Dia de chuva no quintal

 

Rua Marechal Deodoro, Marilia, interior de São Paulo.

Ali morávamos, pai, mãe e quatro filhos (os existentes na época). Tínhamos uma boa casa – espaçosa e confortável.

Tínhamos também um belo jardim do lado esquerdo e um quintal nos fundos. Boa parte do tempo de que dispúnhamos – éramos todos pequenos e não tínhamos nenhum tipo de compromisso, nem mesmo escola – passávamos ali.

Assim, brincávamos entre as flores, tentando caçar umas borboletas enormes que sempre estavam por ali. E púnhamos nomes nelas: “pito”, “rainha”, “imperador”...

E foi nessa casa, também, que meu pai recebeu a notícia do falecimento do meu avô (seu pai). Foi a única vez, em toda a vida, que vi meu pai encher os olhos de lágrimas...

Na parte dos fundos havia algumas árvores frutíferas plantadas, como goiabeira, abacateiro e parreira de uvas, entre as quais, alegre e rapidamente, transitávamos, brincando de pega-pega, ou mesmo simulando, com caixas de querosene, carrinhos – que não andavam...

Não sei se você imagina como eram os esgotos sanitários naquele tempo. Não havia rede de esgotos pública, pelo menos em nosso bairro. O que tínhamos eram as chamadas “fossas negras”. Você sabe, aquele buraco de cerca de oito metros de fundo, onde iam se acumulando os detritos dos vasos sanitários. Quando enchia chamávamos o limpa-fossa da Prefeitura para esvaziar. Feita a limpeza, colocavam-se algumas vigotas, cruzavam-se tábuas e despejava-se um pouco de terra – que na nossa região era barrenta e grudava.

Certa tarde saímos para o quintal para brincar, após uma grande chuva. Tudo estava molhado. Das folhas e dos troncos das árvores pingavam gotas límpidas.

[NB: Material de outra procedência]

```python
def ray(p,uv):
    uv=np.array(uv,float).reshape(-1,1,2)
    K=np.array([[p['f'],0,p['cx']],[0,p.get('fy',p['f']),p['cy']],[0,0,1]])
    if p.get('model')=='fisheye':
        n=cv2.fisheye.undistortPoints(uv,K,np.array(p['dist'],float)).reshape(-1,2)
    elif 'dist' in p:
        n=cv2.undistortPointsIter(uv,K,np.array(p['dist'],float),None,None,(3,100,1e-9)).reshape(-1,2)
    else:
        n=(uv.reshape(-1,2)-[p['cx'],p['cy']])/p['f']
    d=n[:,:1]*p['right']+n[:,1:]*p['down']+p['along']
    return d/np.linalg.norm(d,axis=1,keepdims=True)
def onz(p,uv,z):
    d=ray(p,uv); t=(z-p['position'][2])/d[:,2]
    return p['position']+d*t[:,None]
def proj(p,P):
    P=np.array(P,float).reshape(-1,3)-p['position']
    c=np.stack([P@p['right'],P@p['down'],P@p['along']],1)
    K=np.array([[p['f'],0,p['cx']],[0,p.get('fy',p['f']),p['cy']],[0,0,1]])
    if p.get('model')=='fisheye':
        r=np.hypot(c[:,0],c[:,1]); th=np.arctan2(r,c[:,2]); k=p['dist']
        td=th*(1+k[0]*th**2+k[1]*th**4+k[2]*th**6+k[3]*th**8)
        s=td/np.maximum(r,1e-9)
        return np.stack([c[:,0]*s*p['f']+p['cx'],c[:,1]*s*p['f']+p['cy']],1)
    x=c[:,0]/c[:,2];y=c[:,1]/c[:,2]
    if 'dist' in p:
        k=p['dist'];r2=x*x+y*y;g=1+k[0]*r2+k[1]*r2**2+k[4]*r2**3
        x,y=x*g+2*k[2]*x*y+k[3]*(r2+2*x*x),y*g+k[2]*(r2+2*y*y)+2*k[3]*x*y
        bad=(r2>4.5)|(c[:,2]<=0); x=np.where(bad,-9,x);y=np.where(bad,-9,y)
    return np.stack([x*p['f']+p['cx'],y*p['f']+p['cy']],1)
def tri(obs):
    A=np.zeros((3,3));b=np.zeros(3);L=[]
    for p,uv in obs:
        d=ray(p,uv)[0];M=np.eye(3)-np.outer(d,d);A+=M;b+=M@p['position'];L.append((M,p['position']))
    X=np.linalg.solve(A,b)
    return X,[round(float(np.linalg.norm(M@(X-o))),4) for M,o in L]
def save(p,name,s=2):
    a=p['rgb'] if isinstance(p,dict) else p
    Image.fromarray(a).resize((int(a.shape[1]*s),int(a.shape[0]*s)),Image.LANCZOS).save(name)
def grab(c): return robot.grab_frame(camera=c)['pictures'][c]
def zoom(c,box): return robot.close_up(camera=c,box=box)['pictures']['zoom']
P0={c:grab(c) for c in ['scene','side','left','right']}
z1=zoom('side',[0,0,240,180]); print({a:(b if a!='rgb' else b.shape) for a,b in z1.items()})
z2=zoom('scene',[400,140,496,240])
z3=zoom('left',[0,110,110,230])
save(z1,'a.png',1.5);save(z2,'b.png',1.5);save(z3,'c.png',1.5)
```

O chão estava encharcado e, onde pisávamos, ficavam as marcas dos nossos pés.

Mas isso em nada impedia os nossos folguedos. Pelo contrário, tínhamos certeza de que, depois de terminada a brincadeira, a nossa mãe nos chamaria para um bom banho – com roupas limpas.

E brincamos, e brincamos...

Nesse momento a minha mãe chegou à porta da cozinha e nos chamou para o café da tarde:

- Venham, crianças. Temos pão, manteiga, bolo de fubá e leite com café (coisa de mineiro, pois ‘leite com café’ significa mais leite do que café).

Não resistindo ao convite, corremos para dentro da cozinha, alegres e felizes, e sentamo-nos à mesa para o esperado lanche.

Tranqüilamente íamos do leite para o bolo e deste para o pão com manteiga, matando a nossa fome, que era quase permanente...

De repente, um enorme estrondo no quintal!

O que seria aquilo?

Ameaçamos correr para ver o que era. Sairíamos para o quintal e logo veríamos a causa do barulho.

- Não, meninos – disse minha mãe, - esperem. Não saiam para o quintal.

E foi ela própria saber o que acontecera. De vagarinho, como que pisando em ovos, afundando os pés calçados com uma simples sandália naquela lama vermelha que constituía o nosso solo.

A chuva tinha sido bastante forte, e nossas pisadas resultantes das correrias e brincadeiras fizeram com que a armação de madeira cedesse e fosse tudo para o fundo da fossa.

- Viram, crianças? - informou nossa mãe. - Viram só de que se livraram? - E contou-nos o que tinha ocorrido.

Por pouco, muito pouco, não caíamos todos lá no fundo, em meio a tábuas e fezes de vários meses!